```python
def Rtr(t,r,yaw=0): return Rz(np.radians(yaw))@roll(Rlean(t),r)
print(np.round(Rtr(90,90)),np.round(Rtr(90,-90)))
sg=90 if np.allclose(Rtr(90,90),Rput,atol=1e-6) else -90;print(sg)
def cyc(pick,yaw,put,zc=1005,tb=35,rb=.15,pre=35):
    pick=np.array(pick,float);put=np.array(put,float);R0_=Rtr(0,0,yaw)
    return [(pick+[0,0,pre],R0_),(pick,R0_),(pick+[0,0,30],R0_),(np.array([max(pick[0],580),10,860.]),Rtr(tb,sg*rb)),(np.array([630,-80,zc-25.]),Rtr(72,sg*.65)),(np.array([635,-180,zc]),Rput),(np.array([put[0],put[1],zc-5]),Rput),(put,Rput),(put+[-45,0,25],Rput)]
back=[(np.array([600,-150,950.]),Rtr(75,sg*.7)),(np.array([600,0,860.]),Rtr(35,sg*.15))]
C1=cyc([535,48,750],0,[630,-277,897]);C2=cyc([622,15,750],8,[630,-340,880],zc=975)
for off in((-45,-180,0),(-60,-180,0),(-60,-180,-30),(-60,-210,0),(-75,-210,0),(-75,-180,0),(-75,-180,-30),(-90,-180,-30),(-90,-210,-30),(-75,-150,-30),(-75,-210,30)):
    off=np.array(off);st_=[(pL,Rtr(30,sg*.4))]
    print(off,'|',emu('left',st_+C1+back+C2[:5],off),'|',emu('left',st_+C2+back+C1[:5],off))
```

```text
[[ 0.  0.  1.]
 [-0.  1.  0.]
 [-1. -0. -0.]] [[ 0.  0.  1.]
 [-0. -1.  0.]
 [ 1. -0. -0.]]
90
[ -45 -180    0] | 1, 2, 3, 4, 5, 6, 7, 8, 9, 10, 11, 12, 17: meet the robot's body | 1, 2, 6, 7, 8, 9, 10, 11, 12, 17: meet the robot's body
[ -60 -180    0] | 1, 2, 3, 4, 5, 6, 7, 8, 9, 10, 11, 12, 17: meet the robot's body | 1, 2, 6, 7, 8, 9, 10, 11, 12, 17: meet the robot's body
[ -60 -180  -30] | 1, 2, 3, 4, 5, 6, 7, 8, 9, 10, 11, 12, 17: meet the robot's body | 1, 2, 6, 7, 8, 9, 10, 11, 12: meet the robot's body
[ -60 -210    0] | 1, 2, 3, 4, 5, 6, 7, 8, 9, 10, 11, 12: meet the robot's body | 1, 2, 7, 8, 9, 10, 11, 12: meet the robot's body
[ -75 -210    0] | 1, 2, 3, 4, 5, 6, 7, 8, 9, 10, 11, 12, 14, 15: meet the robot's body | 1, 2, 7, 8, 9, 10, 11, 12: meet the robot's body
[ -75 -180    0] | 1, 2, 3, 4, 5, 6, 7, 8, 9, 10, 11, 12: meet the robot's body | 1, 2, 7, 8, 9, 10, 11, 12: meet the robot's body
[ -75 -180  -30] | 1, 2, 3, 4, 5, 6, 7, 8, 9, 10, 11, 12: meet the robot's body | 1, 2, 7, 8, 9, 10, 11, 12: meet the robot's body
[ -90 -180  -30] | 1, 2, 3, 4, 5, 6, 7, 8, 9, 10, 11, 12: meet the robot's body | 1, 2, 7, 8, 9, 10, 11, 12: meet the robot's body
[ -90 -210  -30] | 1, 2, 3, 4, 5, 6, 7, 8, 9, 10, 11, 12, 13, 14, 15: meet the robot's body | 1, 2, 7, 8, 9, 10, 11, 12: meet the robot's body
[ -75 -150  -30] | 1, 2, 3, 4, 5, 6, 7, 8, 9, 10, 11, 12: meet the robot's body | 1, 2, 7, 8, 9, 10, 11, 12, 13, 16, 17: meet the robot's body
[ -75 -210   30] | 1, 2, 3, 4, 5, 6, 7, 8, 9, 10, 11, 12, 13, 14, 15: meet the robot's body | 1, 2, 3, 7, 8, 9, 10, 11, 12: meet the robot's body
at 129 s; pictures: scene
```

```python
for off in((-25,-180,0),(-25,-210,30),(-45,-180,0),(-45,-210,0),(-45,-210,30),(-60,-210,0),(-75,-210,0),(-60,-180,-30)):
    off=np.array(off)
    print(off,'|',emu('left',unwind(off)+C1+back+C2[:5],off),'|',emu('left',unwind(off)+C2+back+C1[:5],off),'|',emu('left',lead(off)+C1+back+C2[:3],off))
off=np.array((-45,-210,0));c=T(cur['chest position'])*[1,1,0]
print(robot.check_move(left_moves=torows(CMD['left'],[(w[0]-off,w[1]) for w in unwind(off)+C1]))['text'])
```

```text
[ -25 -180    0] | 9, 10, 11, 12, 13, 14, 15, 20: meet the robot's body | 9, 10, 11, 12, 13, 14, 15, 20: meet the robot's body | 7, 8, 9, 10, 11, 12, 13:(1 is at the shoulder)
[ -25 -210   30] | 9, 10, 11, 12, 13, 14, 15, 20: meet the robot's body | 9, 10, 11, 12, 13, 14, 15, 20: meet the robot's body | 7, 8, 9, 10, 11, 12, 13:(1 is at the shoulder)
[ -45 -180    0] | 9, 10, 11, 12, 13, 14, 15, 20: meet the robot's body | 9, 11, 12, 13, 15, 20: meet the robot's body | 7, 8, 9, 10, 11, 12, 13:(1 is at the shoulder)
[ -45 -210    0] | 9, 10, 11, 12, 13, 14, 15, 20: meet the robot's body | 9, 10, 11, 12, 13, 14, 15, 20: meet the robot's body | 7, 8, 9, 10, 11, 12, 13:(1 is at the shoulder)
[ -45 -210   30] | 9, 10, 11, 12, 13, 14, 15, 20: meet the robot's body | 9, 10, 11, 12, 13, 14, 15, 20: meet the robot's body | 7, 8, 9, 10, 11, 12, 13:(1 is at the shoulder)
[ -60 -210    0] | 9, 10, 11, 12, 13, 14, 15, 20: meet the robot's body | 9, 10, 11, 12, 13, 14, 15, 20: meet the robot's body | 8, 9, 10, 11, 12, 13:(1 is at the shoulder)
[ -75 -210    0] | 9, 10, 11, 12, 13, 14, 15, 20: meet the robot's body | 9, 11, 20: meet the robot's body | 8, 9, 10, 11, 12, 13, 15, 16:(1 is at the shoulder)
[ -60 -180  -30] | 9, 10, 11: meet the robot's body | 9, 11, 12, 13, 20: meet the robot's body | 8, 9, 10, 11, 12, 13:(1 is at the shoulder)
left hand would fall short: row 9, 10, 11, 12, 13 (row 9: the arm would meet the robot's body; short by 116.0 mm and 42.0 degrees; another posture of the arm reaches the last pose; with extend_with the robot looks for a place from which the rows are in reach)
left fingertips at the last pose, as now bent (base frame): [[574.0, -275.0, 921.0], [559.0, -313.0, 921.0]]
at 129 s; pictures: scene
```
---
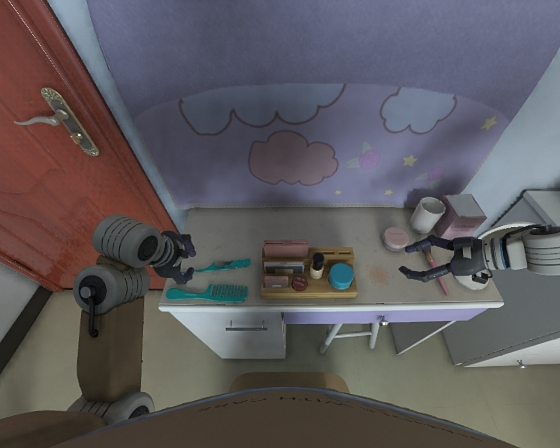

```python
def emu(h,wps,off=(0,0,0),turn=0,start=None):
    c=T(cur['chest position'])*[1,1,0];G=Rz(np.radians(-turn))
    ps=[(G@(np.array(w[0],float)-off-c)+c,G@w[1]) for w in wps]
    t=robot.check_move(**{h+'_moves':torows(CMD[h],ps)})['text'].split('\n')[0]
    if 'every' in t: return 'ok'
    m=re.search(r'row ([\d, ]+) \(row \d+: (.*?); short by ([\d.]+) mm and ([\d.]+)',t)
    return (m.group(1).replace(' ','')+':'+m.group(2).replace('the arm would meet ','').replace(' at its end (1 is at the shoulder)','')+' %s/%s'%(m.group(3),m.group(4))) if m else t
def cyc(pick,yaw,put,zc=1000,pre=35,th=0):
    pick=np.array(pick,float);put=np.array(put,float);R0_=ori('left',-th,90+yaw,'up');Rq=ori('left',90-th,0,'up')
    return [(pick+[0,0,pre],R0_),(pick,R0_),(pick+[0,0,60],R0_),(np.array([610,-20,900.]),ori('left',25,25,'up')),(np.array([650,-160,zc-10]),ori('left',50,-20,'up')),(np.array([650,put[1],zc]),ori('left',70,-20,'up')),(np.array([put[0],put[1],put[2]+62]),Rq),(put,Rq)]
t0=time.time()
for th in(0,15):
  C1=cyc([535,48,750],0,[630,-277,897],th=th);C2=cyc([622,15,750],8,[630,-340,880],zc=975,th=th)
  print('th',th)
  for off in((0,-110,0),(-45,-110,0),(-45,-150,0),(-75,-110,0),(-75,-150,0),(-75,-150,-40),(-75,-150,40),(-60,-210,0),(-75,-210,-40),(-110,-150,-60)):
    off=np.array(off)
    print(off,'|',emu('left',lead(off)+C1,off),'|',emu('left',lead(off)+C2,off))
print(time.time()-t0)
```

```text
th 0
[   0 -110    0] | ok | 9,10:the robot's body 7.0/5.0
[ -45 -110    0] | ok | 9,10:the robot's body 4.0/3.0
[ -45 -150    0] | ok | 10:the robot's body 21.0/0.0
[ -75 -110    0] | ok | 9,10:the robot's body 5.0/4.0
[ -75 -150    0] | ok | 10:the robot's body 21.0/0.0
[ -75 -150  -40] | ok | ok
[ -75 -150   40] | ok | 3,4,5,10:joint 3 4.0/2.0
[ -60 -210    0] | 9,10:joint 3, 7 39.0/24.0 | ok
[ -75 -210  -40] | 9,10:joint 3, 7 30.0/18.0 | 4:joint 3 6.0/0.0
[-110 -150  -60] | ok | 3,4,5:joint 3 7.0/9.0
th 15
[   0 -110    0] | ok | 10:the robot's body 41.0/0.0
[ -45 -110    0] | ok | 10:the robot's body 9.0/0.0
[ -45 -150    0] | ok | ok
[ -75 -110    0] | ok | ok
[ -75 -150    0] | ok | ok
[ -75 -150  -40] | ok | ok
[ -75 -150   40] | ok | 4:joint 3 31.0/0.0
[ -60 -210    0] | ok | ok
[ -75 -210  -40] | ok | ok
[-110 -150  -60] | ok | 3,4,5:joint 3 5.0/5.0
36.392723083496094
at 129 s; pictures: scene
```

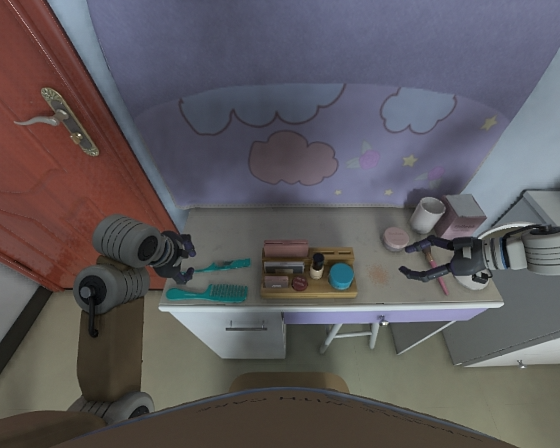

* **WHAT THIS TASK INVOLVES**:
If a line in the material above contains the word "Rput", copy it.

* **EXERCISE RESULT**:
sg=90 if np.allclose(Rtr(90,90),Rput,atol=1e-6) else -90;print(sg)
    return [(pick+[0,0,pre],R0_),(pick,R0_),(pick+[0,0,30],R0_),(np.array([max(pick[0],580),10,860.]),Rtr(tb,sg*rb)),(np.array([630,-80,zc-25.]),Rtr(72,sg*.65)),(np.array([635,-180,zc]),Rput),(np.array([put[0],put[1],zc-5]),Rput),(put,Rput),(put+[-45,0,25],Rput)]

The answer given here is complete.